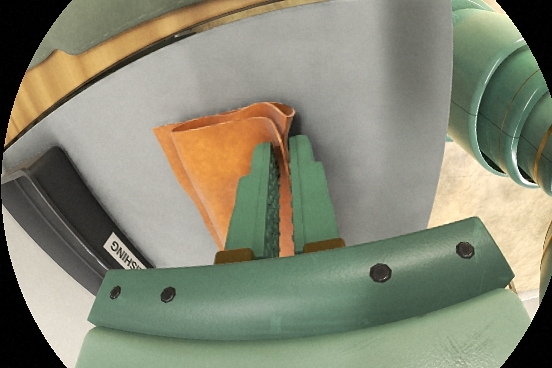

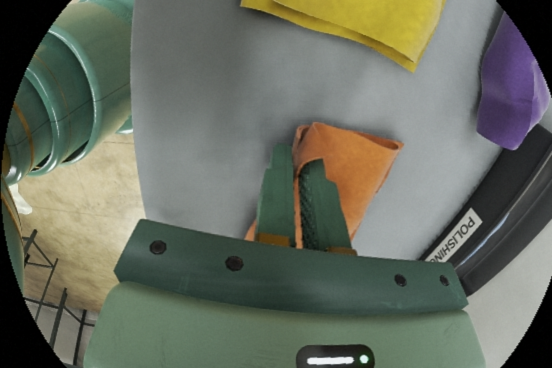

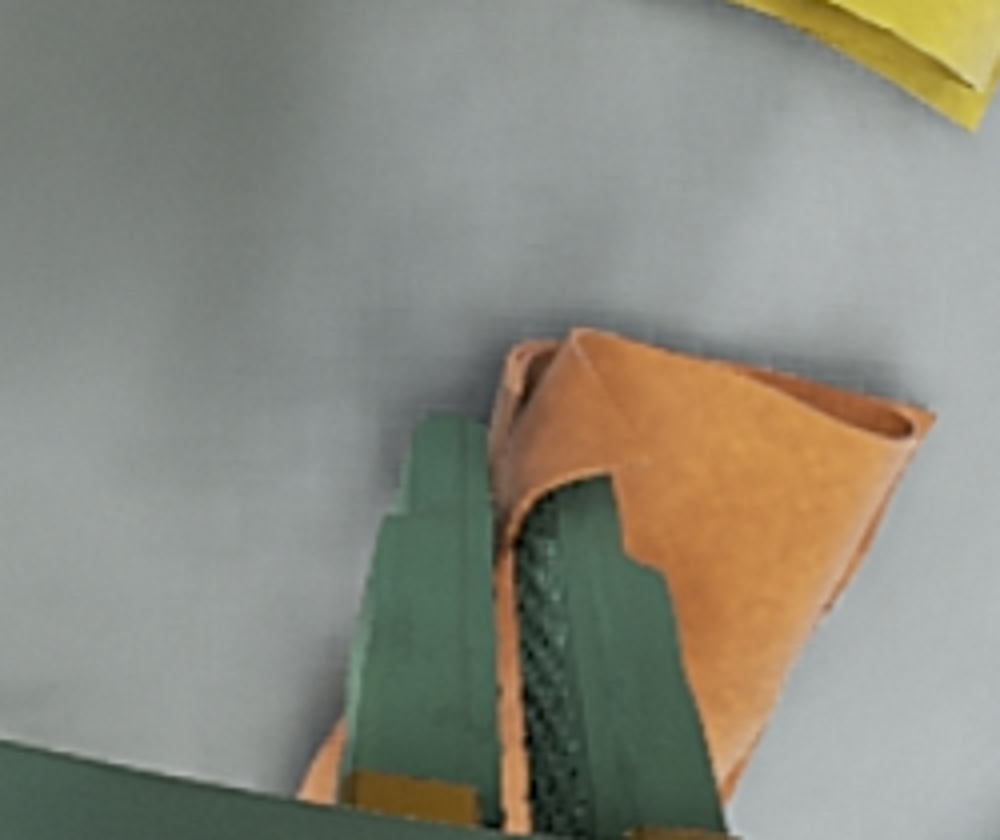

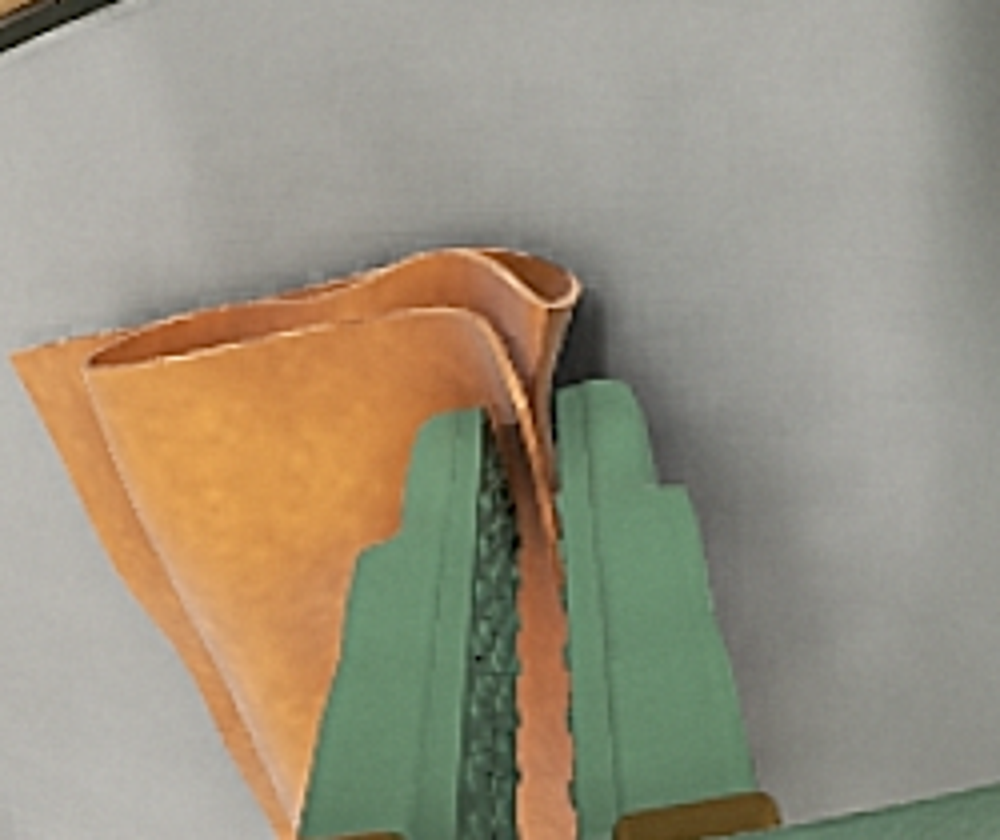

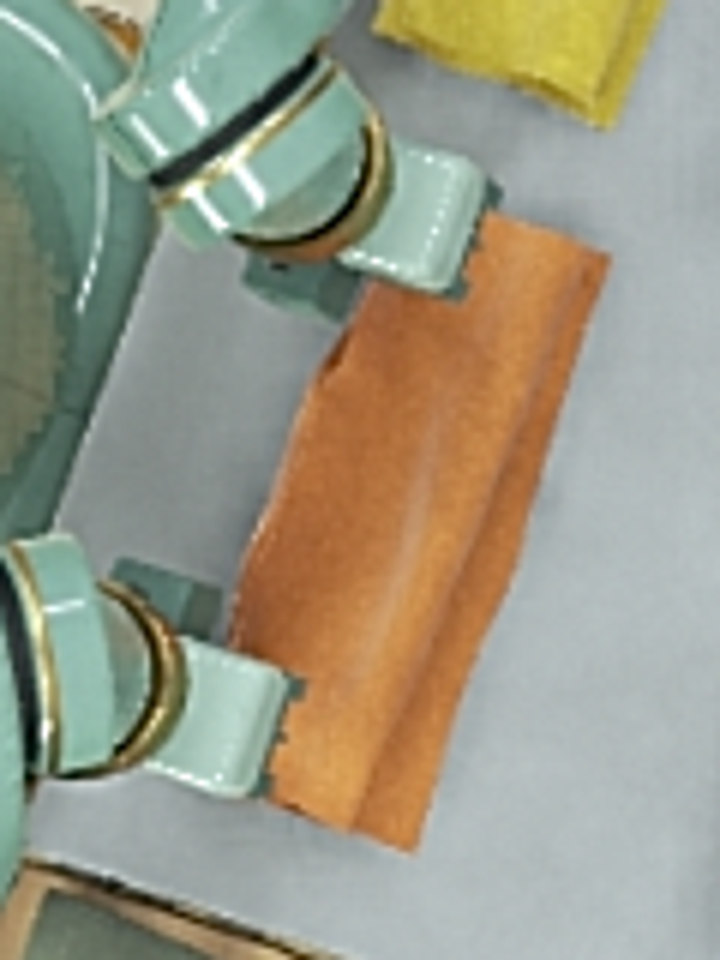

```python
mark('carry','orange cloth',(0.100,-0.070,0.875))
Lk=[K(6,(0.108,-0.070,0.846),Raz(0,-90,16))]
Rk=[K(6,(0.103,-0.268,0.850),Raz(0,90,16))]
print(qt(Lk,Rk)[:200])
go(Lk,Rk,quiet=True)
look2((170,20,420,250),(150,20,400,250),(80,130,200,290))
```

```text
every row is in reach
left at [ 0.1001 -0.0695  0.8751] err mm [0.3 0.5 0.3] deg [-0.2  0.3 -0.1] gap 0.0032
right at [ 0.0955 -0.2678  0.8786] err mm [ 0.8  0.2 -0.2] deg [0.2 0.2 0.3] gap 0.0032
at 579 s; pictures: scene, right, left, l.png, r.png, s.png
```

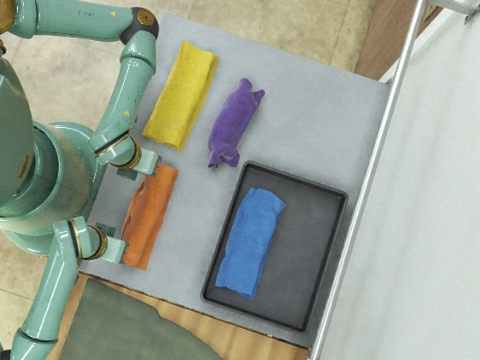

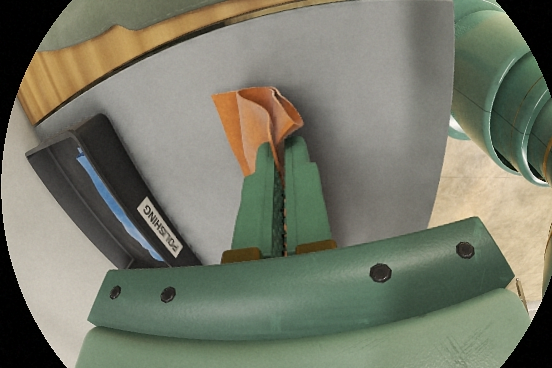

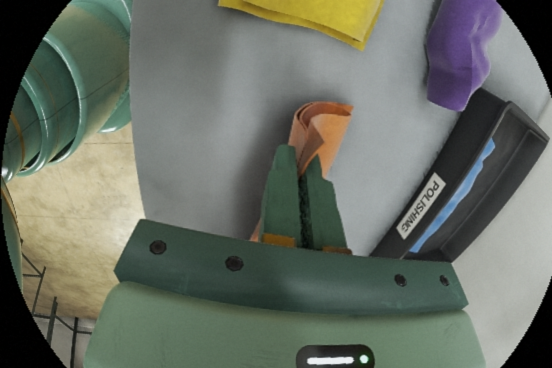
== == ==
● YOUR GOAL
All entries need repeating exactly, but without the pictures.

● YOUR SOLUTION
```python
mark('carry','orange cloth',(0.100,-0.070,0.875))
Lk=[K(6,(0.108,-0.070,0.846),Raz(0,-90,16))]
Rk=[K(6,(0.103,-0.268,0.850),Raz(0,90,16))]
print(qt(Lk,Rk)[:200])
go(Lk,Rk,quiet=True)
look2((170,20,420,250),(150,20,400,250),(80,130,200,290))
```

```text
every row is in reach
left at [ 0.1001 -0.0695  0.8751] err mm [0.3 0.5 0.3] deg [-0.2  0.3 -0.1] gap 0.0032
right at [ 0.0955 -0.2678  0.8786] err mm [ 0.8  0.2 -0.2] deg [0.2 0.2 0.3] gap 0.0032
at 579 s; pictures: scene, right, left, l.png, r.png, s.png
```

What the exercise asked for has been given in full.